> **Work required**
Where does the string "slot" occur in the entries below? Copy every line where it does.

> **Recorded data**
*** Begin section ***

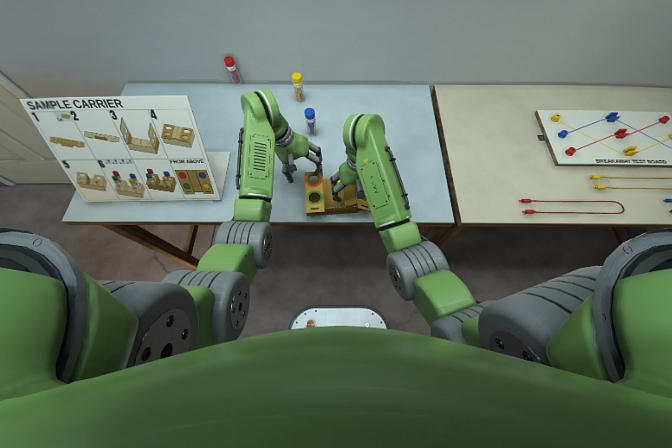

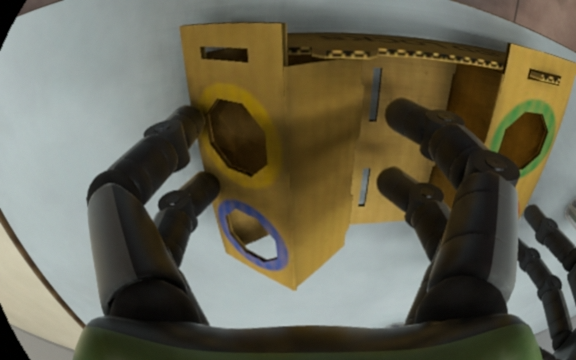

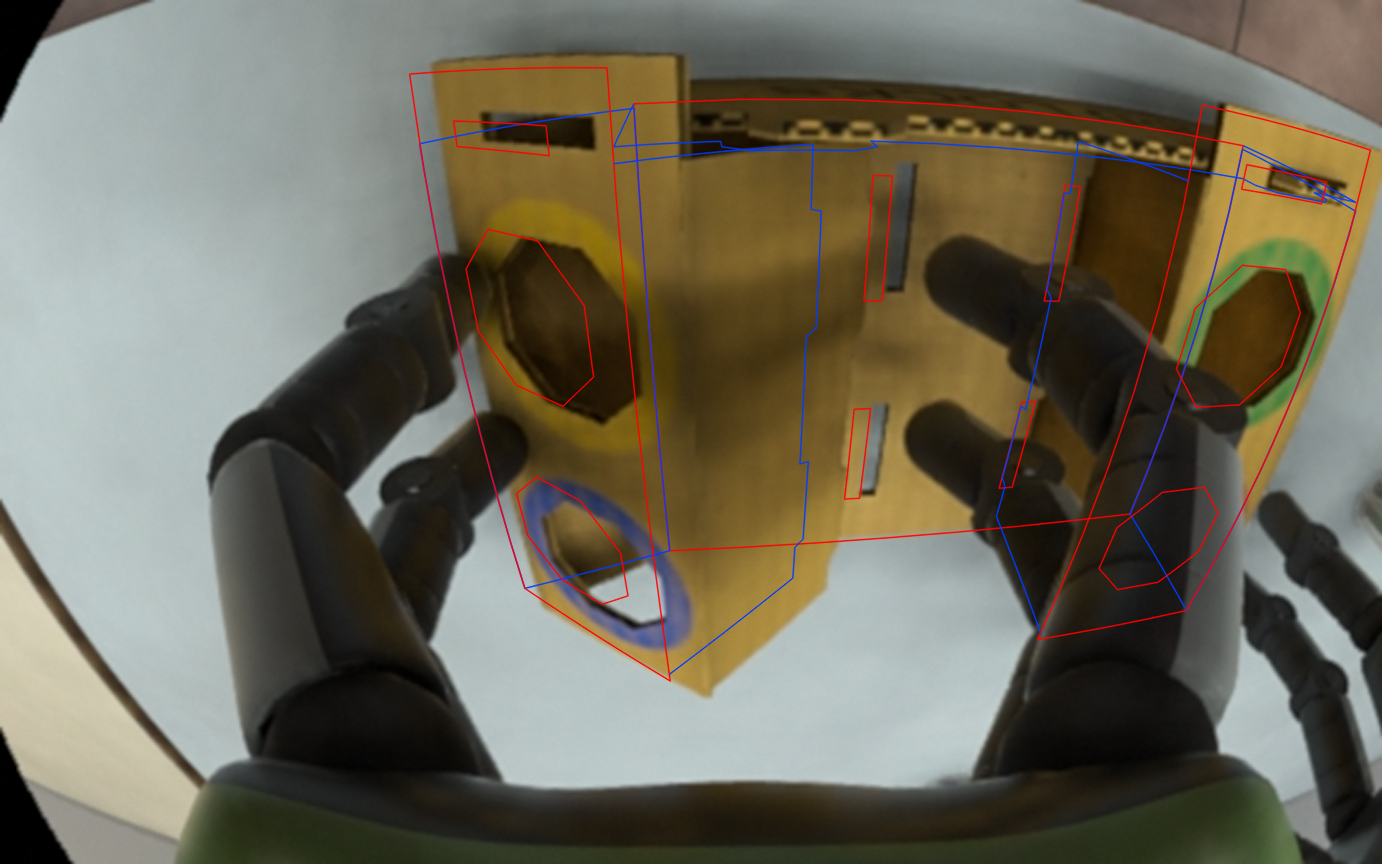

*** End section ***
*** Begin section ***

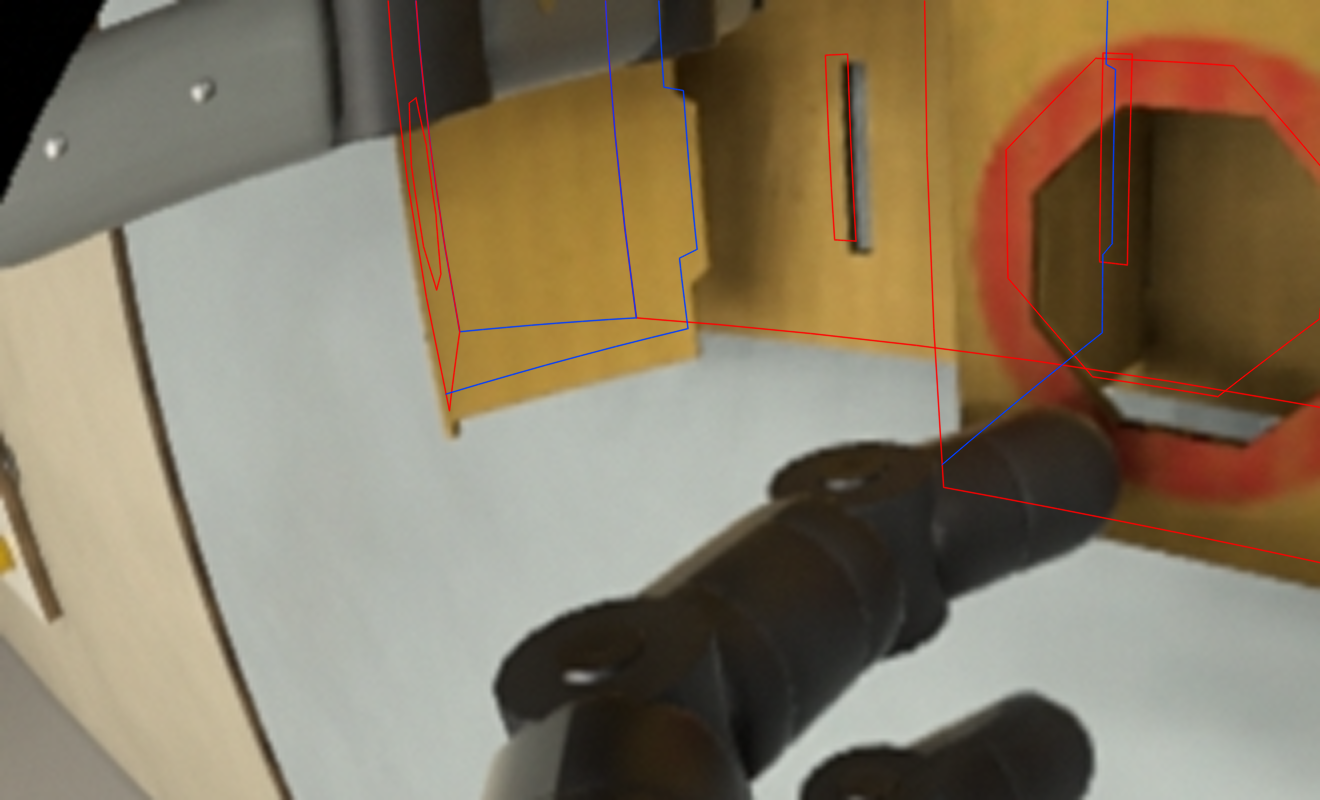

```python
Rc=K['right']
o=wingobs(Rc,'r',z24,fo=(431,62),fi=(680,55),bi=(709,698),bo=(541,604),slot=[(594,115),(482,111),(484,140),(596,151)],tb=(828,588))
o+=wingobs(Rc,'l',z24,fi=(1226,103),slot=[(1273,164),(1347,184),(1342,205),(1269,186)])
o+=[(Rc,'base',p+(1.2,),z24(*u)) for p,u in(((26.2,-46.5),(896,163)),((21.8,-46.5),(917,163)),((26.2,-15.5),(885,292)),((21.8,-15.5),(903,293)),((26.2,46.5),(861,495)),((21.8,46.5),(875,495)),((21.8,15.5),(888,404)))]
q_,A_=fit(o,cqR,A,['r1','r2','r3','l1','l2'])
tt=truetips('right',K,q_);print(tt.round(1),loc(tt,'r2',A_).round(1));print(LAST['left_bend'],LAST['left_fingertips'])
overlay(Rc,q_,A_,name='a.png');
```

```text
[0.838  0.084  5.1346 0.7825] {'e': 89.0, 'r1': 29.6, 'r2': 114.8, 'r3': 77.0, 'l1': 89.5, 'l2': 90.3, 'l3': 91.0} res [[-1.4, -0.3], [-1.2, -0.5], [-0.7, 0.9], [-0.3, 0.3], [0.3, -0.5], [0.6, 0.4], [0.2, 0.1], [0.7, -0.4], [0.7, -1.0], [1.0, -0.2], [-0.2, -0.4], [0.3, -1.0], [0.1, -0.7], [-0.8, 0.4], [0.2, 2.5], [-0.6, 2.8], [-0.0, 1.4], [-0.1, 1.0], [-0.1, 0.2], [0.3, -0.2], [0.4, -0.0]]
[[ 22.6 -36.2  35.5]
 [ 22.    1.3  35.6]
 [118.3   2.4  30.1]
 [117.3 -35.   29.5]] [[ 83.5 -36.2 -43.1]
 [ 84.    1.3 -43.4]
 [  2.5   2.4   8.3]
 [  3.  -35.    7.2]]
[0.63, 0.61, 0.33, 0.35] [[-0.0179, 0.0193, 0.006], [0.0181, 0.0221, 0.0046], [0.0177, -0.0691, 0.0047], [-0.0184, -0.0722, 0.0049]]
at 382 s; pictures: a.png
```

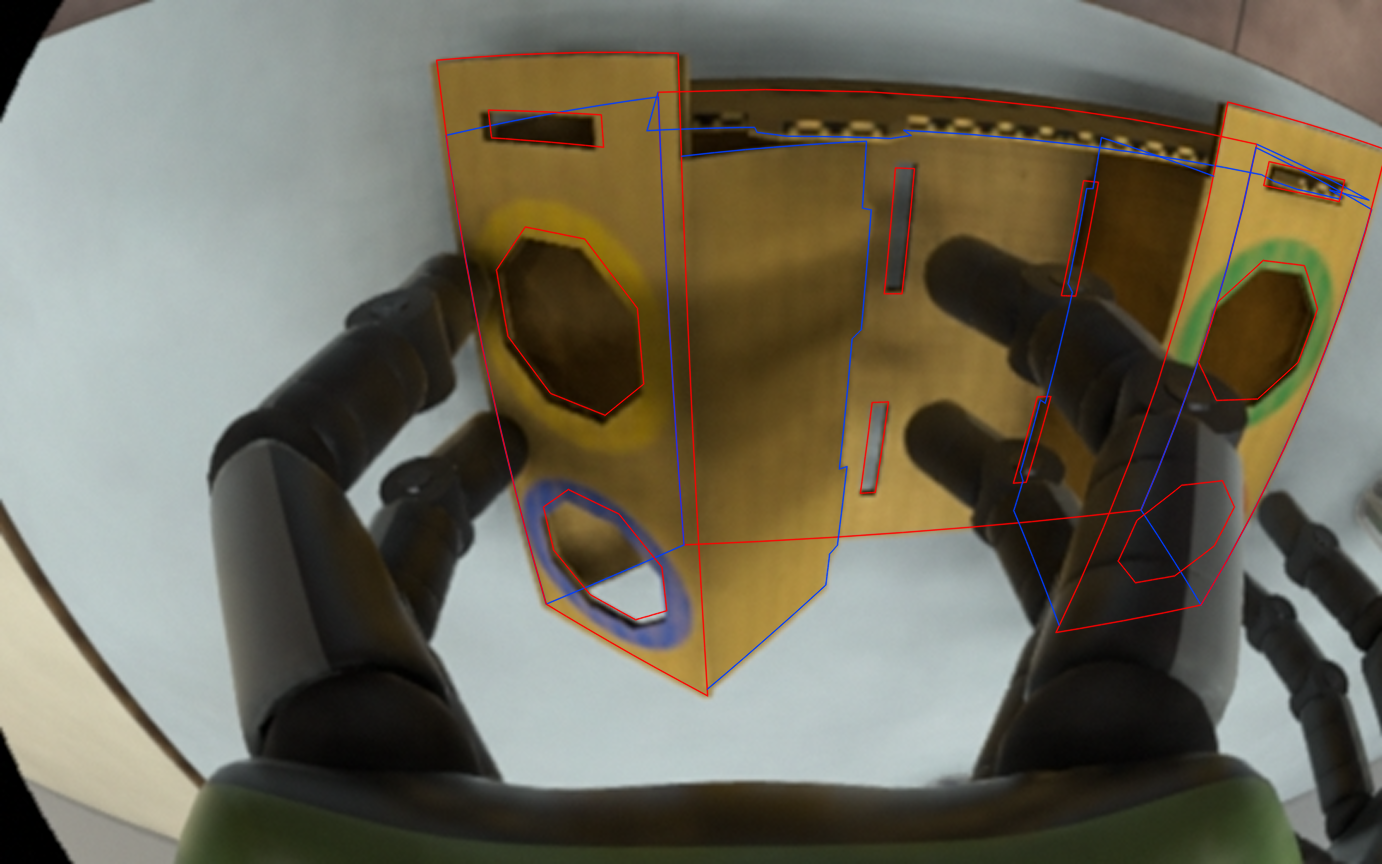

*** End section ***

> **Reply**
o=wingobs(Rc,'r',z24,fo=(431,62),fi=(680,55),bi=(709,698),bo=(541,604),slot=[(594,115),(482,111),(484,140),(596,151)],tb=(828,588))
o+=wingobs(Rc,'l',z24,fi=(1226,103),slot=[(1273,164),(1347,184),(1342,205),(1269,186)])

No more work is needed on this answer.